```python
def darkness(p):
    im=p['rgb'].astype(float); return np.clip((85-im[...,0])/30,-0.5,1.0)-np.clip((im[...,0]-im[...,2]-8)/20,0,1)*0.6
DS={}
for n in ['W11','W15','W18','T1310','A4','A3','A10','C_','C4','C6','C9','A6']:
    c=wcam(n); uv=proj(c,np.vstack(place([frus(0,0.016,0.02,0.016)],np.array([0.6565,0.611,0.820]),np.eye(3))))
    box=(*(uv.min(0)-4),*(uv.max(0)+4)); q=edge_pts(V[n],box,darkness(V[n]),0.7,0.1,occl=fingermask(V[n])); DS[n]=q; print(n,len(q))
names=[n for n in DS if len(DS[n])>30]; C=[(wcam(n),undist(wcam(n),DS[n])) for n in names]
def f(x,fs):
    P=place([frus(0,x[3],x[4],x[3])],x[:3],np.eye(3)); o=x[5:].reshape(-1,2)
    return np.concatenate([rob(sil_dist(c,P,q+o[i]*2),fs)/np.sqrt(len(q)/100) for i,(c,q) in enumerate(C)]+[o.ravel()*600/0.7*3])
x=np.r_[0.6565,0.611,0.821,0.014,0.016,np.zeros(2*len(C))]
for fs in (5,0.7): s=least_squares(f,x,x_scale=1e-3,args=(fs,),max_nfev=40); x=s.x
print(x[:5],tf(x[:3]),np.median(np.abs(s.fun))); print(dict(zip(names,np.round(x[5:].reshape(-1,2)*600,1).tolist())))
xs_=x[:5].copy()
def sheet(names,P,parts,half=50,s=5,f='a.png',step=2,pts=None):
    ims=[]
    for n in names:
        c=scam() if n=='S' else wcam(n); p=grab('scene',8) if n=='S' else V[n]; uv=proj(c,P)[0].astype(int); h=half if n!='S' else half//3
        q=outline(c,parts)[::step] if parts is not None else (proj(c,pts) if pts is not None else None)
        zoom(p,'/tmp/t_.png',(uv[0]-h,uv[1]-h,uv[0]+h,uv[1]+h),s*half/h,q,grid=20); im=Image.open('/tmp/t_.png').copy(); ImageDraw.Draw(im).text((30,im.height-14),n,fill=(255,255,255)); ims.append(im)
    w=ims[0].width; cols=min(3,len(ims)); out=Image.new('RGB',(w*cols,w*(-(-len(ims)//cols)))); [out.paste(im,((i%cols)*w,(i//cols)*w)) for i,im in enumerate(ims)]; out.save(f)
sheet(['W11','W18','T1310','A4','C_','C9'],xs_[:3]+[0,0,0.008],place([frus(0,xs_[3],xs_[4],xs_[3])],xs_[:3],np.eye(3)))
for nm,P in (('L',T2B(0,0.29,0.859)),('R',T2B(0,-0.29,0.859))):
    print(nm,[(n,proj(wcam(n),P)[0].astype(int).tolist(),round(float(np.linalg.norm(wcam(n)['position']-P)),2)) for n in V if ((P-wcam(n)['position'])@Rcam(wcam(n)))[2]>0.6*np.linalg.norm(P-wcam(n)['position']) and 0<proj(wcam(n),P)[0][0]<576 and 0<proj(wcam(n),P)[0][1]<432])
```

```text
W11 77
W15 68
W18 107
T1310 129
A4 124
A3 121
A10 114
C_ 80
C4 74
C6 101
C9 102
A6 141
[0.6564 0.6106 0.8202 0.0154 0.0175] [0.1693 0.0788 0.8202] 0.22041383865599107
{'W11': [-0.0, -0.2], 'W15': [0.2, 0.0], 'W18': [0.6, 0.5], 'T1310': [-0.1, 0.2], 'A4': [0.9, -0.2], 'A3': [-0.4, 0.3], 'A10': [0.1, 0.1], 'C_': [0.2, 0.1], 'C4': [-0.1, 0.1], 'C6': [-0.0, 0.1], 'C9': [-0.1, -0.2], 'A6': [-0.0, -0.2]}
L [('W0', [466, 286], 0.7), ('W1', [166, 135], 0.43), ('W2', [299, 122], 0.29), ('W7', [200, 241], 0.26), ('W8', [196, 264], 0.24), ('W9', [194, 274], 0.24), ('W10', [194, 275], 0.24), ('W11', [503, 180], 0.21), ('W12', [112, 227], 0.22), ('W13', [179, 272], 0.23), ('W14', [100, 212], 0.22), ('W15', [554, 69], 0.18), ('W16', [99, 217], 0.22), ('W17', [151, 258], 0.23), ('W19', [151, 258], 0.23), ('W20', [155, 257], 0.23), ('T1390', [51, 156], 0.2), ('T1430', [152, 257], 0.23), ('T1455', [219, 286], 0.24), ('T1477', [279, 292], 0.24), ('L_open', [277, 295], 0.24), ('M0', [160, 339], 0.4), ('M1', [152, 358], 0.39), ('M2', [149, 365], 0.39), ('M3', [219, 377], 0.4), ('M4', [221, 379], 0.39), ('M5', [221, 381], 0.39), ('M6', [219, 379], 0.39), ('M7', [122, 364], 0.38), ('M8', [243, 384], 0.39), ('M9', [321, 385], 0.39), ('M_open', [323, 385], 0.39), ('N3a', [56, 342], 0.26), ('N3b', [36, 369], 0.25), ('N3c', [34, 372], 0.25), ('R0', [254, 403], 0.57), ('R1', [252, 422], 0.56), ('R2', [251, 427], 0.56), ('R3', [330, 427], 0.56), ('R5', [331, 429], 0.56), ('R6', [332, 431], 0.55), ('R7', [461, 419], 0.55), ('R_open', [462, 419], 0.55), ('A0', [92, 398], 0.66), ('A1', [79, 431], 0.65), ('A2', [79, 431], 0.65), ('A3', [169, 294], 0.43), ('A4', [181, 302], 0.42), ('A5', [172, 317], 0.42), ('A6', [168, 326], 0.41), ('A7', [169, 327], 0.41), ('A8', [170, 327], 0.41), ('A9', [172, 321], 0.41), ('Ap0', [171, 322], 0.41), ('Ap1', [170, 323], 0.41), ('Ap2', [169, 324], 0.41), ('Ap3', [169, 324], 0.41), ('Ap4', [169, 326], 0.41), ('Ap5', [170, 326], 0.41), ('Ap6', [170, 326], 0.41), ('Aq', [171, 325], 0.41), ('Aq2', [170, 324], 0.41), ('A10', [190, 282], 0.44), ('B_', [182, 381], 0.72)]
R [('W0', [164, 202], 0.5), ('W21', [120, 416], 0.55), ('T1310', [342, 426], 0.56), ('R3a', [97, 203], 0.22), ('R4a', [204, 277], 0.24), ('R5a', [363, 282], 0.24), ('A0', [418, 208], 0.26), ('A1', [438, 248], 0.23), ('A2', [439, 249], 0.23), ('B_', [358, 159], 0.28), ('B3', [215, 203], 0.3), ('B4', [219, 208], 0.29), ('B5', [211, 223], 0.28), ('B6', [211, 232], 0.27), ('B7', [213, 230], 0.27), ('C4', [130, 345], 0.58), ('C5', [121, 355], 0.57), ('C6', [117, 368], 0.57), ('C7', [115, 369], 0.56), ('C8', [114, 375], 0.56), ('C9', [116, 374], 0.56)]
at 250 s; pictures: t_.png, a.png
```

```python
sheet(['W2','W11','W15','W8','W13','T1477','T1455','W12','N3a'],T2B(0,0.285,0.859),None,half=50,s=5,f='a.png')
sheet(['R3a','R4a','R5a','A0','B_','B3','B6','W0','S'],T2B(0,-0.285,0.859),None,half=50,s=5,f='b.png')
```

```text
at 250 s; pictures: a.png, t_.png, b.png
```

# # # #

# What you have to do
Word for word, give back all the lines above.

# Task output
```python
def darkness(p):
    im=p['rgb'].astype(float); return np.clip((85-im[...,0])/30,-0.5,1.0)-np.clip((im[...,0]-im[...,2]-8)/20,0,1)*0.6
DS={}
for n in ['W11','W15','W18','T1310','A4','A3','A10','C_','C4','C6','C9','A6']:
    c=wcam(n); uv=proj(c,np.vstack(place([frus(0,0.016,0.02,0.016)],np.array([0.6565,0.611,0.820]),np.eye(3))))
    box=(*(uv.min(0)-4),*(uv.max(0)+4)); q=edge_pts(V[n],box,darkness(V[n]),0.7,0.1,occl=fingermask(V[n])); DS[n]=q; print(n,len(q))
names=[n for n in DS if len(DS[n])>30]; C=[(wcam(n),undist(wcam(n),DS[n])) for n in names]
def f(x,fs):
    P=place([frus(0,x[3],x[4],x[3])],x[:3],np.eye(3)); o=x[5:].reshape(-1,2)
    return np.concatenate([rob(sil_dist(c,P,q+o[i]*2),fs)/np.sqrt(len(q)/100) for i,(c,q) in enumerate(C)]+[o.ravel()*600/0.7*3])
x=np.r_[0.6565,0.611,0.821,0.014,0.016,np.zeros(2*len(C))]
for fs in (5,0.7): s=least_squares(f,x,x_scale=1e-3,args=(fs,),max_nfev=40); x=s.x
print(x[:5],tf(x[:3]),np.median(np.abs(s.fun))); print(dict(zip(names,np.round(x[5:].reshape(-1,2)*600,1).tolist())))
xs_=x[:5].copy()
def sheet(names,P,parts,half=50,s=5,f='a.png',step=2,pts=None):
    ims=[]
    for n in names:
        c=scam() if n=='S' else wcam(n); p=grab('scene',8) if n=='S' else V[n]; uv=proj(c,P)[0].astype(int); h=half if n!='S' else half//3
        q=outline(c,parts)[::step] if parts is not None else (proj(c,pts) if pts is not None else None)
        zoom(p,'/tmp/t_.png',(uv[0]-h,uv[1]-h,uv[0]+h,uv[1]+h),s*half/h,q,grid=20); im=Image.open('/tmp/t_.png').copy(); ImageDraw.Draw(im).text((30,im.height-14),n,fill=(255,255,255)); ims.append(im)
    w=ims[0].width; cols=min(3,len(ims)); out=Image.new('RGB',(w*cols,w*(-(-len(ims)//cols)))); [out.paste(im,((i%cols)*w,(i//cols)*w)) for i,im in enumerate(ims)]; out.save(f)
sheet(['W11','W18','T1310','A4','C_','C9'],xs_[:3]+[0,0,0.008],place([frus(0,xs_[3],xs_[4],xs_[3])],xs_[:3],np.eye(3)))
for nm,P in (('L',T2B(0,0.29,0.859)),('R',T2B(0,-0.29,0.859))):
    print(nm,[(n,proj(wcam(n),P)[0].astype(int).tolist(),round(float(np.linalg.norm(wcam(n)['position']-P)),2)) for n in V if ((P-wcam(n)['position'])@Rcam(wcam(n)))[2]>0.6*np.linalg.norm(P-wcam(n)['position']) and 0<proj(wcam(n),P)[0][0]<576 and 0<proj(wcam(n),P)[0][1]<432])
```

```text
W11 77
W15 68
W18 107
T1310 129
A4 124
A3 121
A10 114
C_ 80
C4 74
C6 101
C9 102
A6 141
[0.6564 0.6106 0.8202 0.0154 0.0175] [0.1693 0.0788 0.8202] 0.22041383865599107
{'W11': [-0.0, -0.2], 'W15': [0.2, 0.0], 'W18': [0.6, 0.5], 'T1310': [-0.1, 0.2], 'A4': [0.9, -0.2], 'A3': [-0.4, 0.3], 'A10': [0.1, 0.1], 'C_': [0.2, 0.1], 'C4': [-0.1, 0.1], 'C6': [-0.0, 0.1], 'C9': [-0.1, -0.2], 'A6': [-0.0, -0.2]}
L [('W0', [466, 286], 0.7), ('W1', [166, 135], 0.43), ('W2', [299, 122], 0.29), ('W7', [200, 241], 0.26), ('W8', [196, 264], 0.24), ('W9', [194, 274], 0.24), ('W10', [194, 275], 0.24), ('W11', [503, 180], 0.21), ('W12', [112, 227], 0.22), ('W13', [179, 272], 0.23), ('W14', [100, 212], 0.22), ('W15', [554, 69], 0.18), ('W16', [99, 217], 0.22), ('W17', [151, 258], 0.23), ('W19', [151, 258], 0.23), ('W20', [155, 257], 0.23), ('T1390', [51, 156], 0.2), ('T1430', [152, 257], 0.23), ('T1455', [219, 286], 0.24), ('T1477', [279, 292], 0.24), ('L_open', [277, 295], 0.24), ('M0', [160, 339], 0.4), ('M1', [152, 358], 0.39), ('M2', [149, 365], 0.39), ('M3', [219, 377], 0.4), ('M4', [221, 379], 0.39), ('M5', [221, 381], 0.39), ('M6', [219, 379], 0.39), ('M7', [122, 364], 0.38), ('M8', [243, 384], 0.39), ('M9', [321, 385], 0.39), ('M_open', [323, 385], 0.39), ('N3a', [56, 342], 0.26), ('N3b', [36, 369], 0.25), ('N3c', [34, 372], 0.25), ('R0', [254, 403], 0.57), ('R1', [252, 422], 0.56), ('R2', [251, 427], 0.56), ('R3', [330, 427], 0.56), ('R5', [331, 429], 0.56), ('R6', [332, 431], 0.55), ('R7', [461, 419], 0.55), ('R_open', [462, 419], 0.55), ('A0', [92, 398], 0.66), ('A1', [79, 431], 0.65), ('A2', [79, 431], 0.65), ('A3', [169, 294], 0.43), ('A4', [181, 302], 0.42), ('A5', [172, 317], 0.42), ('A6', [168, 326], 0.41), ('A7', [169, 327], 0.41), ('A8', [170, 327], 0.41), ('A9', [172, 321], 0.41), ('Ap0', [171, 322], 0.41), ('Ap1', [170, 323], 0.41), ('Ap2', [169, 324], 0.41), ('Ap3', [169, 324], 0.41), ('Ap4', [169, 326], 0.41), ('Ap5', [170, 326], 0.41), ('Ap6', [170, 326], 0.41), ('Aq', [171, 325], 0.41), ('Aq2', [170, 324], 0.41), ('A10', [190, 282], 0.44), ('B_', [182, 381], 0.72)]
R [('W0', [164, 202], 0.5), ('W21', [120, 416], 0.55), ('T1310', [342, 426], 0.56), ('R3a', [97, 203], 0.22), ('R4a', [204, 277], 0.24), ('R5a', [363, 282], 0.24), ('A0', [418, 208], 0.26), ('A1', [438, 248], 0.23), ('A2', [439, 249], 0.23), ('B_', [358, 159], 0.28), ('B3', [215, 203], 0.3), ('B4', [219, 208], 0.29), ('B5', [211, 223], 0.28), ('B6', [211, 232], 0.27), ('B7', [213, 230], 0.27), ('C4', [130, 345], 0.58), ('C5', [121, 355], 0.57), ('C6', [117, 368], 0.57), ('C7', [115, 369], 0.56), ('C8', [114, 375], 0.56), ('C9', [116, 374], 0.56)]
at 250 s; pictures: t_.png, a.png
```

```python
sheet(['W2','W11','W15','W8','W13','T1477','T1455','W12','N3a'],T2B(0,0.285,0.859),None,half=50,s=5,f='a.png')
sheet(['R3a','R4a','R5a','A0','B_','B3','B6','W0','S'],T2B(0,-0.285,0.859),None,half=50,s=5,f='b.png')
```

```text
at 250 s; pictures: a.png, t_.png, b.png
```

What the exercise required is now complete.